Anneke Van Woudenberg, an authority on the Great Lakes region with Human Rights Watch, told me that, thanks to allies like the United States and Britain, "any attempt to present the information contained in this report has been blocked, subverted, or really discouraged." And that, in turn, has emboldened the Rwandans. "The report starkly shows the consequences of a culture of impunity," she says. "You see the same crimes being committed again and again. And we're continuing to document those same abuses today. This is the kind of horrific cycle you get when you bury the truth, when you don't hold perpetrators to account." For this reason, Van Woudenberg views the report as a document of "immense historical importance."

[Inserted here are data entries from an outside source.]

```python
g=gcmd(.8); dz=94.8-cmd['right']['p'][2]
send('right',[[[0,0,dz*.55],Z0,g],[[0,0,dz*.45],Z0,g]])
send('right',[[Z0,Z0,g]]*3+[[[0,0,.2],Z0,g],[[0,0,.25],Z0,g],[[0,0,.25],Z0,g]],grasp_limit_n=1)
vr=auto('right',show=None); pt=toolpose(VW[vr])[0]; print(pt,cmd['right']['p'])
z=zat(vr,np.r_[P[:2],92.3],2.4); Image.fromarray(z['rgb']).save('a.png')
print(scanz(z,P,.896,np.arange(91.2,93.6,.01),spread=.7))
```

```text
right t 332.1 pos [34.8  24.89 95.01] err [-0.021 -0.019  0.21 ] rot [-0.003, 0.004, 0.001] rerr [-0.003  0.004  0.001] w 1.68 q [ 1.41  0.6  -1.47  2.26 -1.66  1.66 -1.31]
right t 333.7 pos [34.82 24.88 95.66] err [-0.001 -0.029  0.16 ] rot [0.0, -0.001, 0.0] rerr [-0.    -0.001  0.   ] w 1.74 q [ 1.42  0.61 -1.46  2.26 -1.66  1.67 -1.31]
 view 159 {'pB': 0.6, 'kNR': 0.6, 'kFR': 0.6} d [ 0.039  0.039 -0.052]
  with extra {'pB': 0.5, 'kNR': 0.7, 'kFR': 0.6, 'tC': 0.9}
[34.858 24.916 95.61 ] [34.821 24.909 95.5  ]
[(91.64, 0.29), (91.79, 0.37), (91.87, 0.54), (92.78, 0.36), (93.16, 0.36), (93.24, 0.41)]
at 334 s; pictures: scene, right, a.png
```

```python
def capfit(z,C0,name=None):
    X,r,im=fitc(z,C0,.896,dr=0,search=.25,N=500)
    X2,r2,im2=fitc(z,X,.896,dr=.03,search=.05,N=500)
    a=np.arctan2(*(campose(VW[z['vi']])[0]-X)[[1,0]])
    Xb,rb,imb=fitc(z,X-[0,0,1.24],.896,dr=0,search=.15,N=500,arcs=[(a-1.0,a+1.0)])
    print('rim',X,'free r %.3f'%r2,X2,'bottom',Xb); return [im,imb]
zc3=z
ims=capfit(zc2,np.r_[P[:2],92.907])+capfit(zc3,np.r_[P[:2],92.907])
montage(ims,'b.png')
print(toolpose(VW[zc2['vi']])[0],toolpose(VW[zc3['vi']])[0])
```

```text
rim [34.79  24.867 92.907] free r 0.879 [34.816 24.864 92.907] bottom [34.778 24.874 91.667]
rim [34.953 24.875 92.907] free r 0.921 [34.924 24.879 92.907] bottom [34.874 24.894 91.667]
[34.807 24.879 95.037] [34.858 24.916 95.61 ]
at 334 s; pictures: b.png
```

It is not simply Rwanda's suffering that has bought it the protection of powerful states. "They have made themselves indispensable," says Fabienne Hara, a vice president of the International Crisis Group with long experience in the region. Washington has come to regard Rwanda as a "little military machine" to provide peacekeepers throughout the region (thus the seriousness of Rwanda's threat to withdraw its troops) and as a friendly "entry point" for intelligence and regional diplomacy -- a Central African Ethiopia. What's more, Kagame has turned Rwanda into an extraordinary success story, with a bustling economy, sound finances, and a highly effective military. And all he has asked in exchange -- like Israel -- is protection from international judgment as he makes his way in his very dangerous neighborhood.
There is disagreement among experts about how policymakers should wield the study. Hara and Van Woudenberg would like to see Washington and London press Kagame to limit his meddling in eastern Congo. Phil Clark, an Oxford University researcher and regional scholar, fears that the report's publication will widen fissures within the ruling elite in Kigali and thus imperil Kagame's hold on power. Whoever succeeds Kagame is likely to be a less-stabilizing figure, he argues.
Perhaps the report should have appeared a year from now, or a year ago. What matters is that the United Nations will place its imprimatur on allegations that have been circulating for years. Rwanda's friends have allowed the country, quite literally, to get away with murder. That tidy transaction must now come to an end. Rwanda is an important U.S. ally -- but allies, too, need to be held to account.